Lat. Am. appl. res. v.38 n.3 Bahía Blanca jul. 2008

 

Microwave absorptive behavior ofnanocrystalline Ba3Co1.3Zn0.3Cu0.4Fe24O41 powder

V. R. Caffarena1, T. Ogasawara2, J. L. Capitaneo3 and M. Silveira Pinho4

1 Petróleo Brasileiro S.A - Gas&Power - Av. Almirante Barroso, 81 - 31o andar - Centro, ZIP CODE 20031-004, Rio de Janeiro, Brazil, valeskac@petrobras.com.br, valeska@cbpf.br
2 Department of Metallurgical and Materials Engineering - COPPE/UFRJ PEMM, P.O. Box 68505, Ilha do Fundão - ZIP CODE 21945-970 - Rio de Janeiro-RJ, Brazil, Phone: 55-21-2290-1615, Fax: 55-21-2290-6626, ogasawat@metalmat.ufrj.br
3 Instituto de Macromoléculas Professora Eloisa Mano, Ilha do Fundão, CT, Bl. J, sala 205, Rio de Janeiro, RJ; ZIP Code 21945-970, P.O. Box 68525, jeff@ima.ufrj.br
4 Brazilian Navy Research Institute - IPqM , Rua Ipiru n0 2, Praia da Bica, Ilha do Governador, Rio de Janeiro, R J, Brazil ZIP CODE 21931-090, magalipinho@yahoo.com.br

Abstract — In the present work, Cu2+ and Zn2+ ions were incorporated into the structure of Ba3Co2Fe24O41, in order to obtain the Ba3Co1.3Zn0.3Cu0.4Fe24O41 structure, by the sol-gel precursor method in N2 inert atmosphere. The magnetization curves of Ba3Co1.3Zn0.3Cu0.4Fe24O41 hexaferrite nanopowders were analyzed as a function of temperature, to evaluate the super-paramagnetic (SPM) behavior and its effect on the microwave absorption measurements. The permittivity (ε) and permeability (μ) values were obtained by using the transmission/reflection (T/R) method in a waveguide to evaluate the microwave absorption properties at S and X-Ku bands, for radar absorber material (RAM) application. The partial substitu-tion of Co for Zn and Cu ions and the superpara-magnetic contribution improved the ceramics´ magnetic permeability, resulting in a microwave absorption greater than 90.0 % (reflectivity ≤ -10 dB) at 10.0-12.5 GHz and 13.0-16.0 GHz, with 2.5 and 2.0 mm thick, respectively.

Keywords — Z-Type Hexaferrite. RAM. Magnetic Properties. Sol-Gel Synthesis.

I. INTRODUCTION

Nanoscopic magnetic systems display a large variety of interesting physical properties, forming a unique group for the study of diverse problems in solid state physics, such as superparamagnetism (Nakamura and Hankui, 2003).
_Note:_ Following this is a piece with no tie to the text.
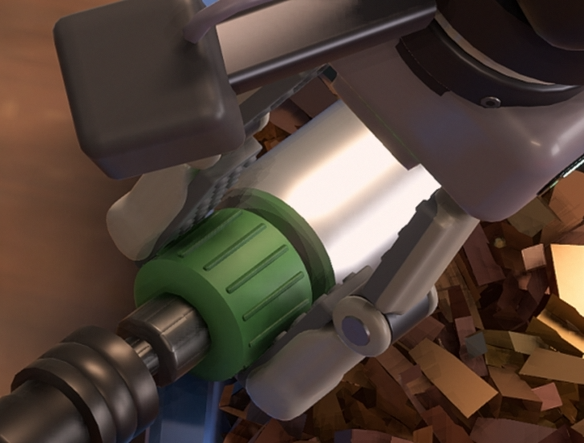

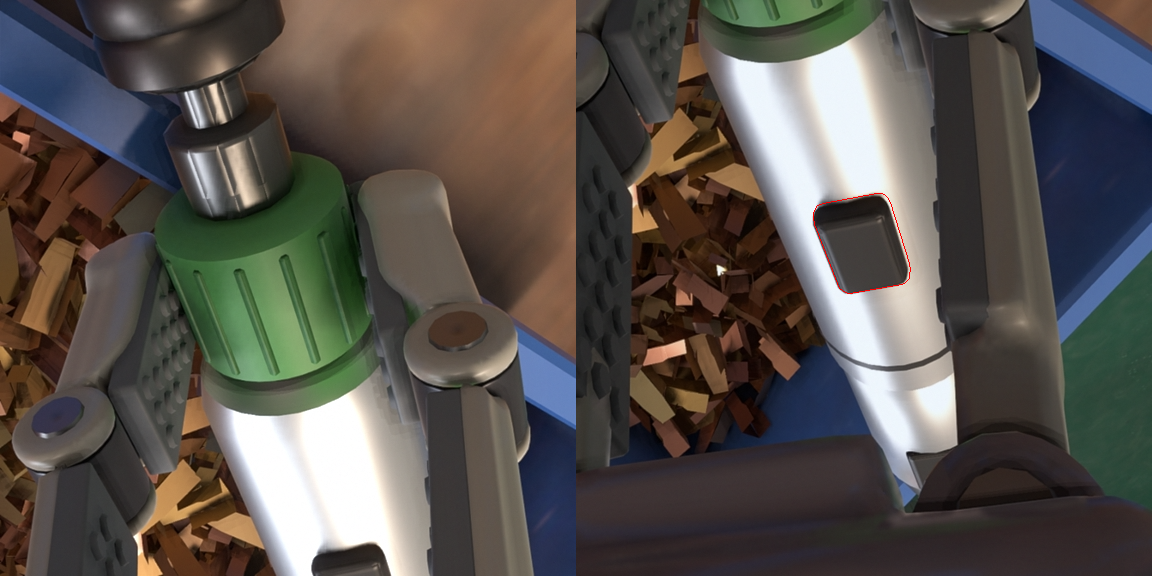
In single-domain particles, the coercivity decreases with the reduction in particle size due to the effects of thermal energy randomization (Nakamura and Hankui, 2003). As the particle size decreases within the multi-domain (MD) range, the coercivity decreases down to a minimum in a critical particle size where it is no longer possible to accommodate a domain wall, and the particle can only exist as a single-domain (SD).
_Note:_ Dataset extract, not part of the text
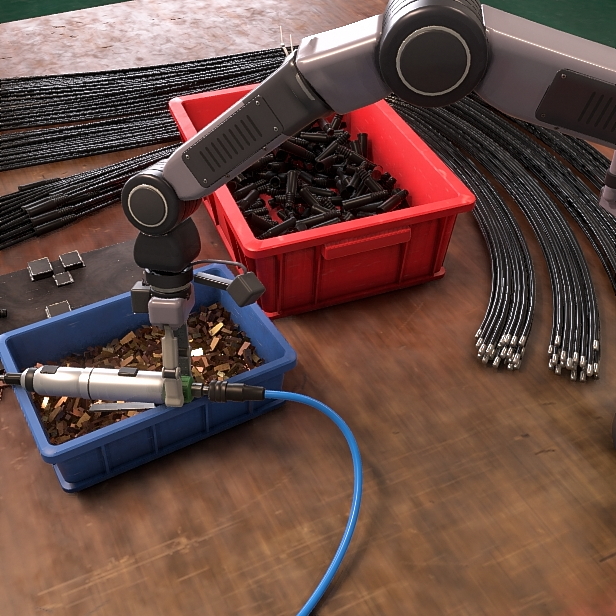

The change in the magnetization of MD particles requires the translation of the domain walls, a process that is energetically favorable and is observed in a relatively low magnetic field. The SD particles can only be magnetized by rotation of the magnetization, an energetically unfavorable process (Knobel, 2000)..

As it is well known, the decrease of particle size within the range of nanometric dimensions is followed by decrease in the remanence and the coercivity, which is zero in a critical size, below which the particle is called superparamagnetic (SPM).

The shape of the hysteresis curve for SPM particles is extremely thin and its behavior is very similar to that of paramagnetic materials, but the grains present high magnetic momentum.

Interestingly, when the particle size is in nanoscale, the superparamagnetic contribution may lead to a great improve in the microwave absorbing properties. If the absorber particle size is small enough and the discrete energy level spacing is in the microwave energy range, the electron can absorb the energy and it leaps from one level to another, what may lead to an increment on attenuation (Ruan et al., 2002).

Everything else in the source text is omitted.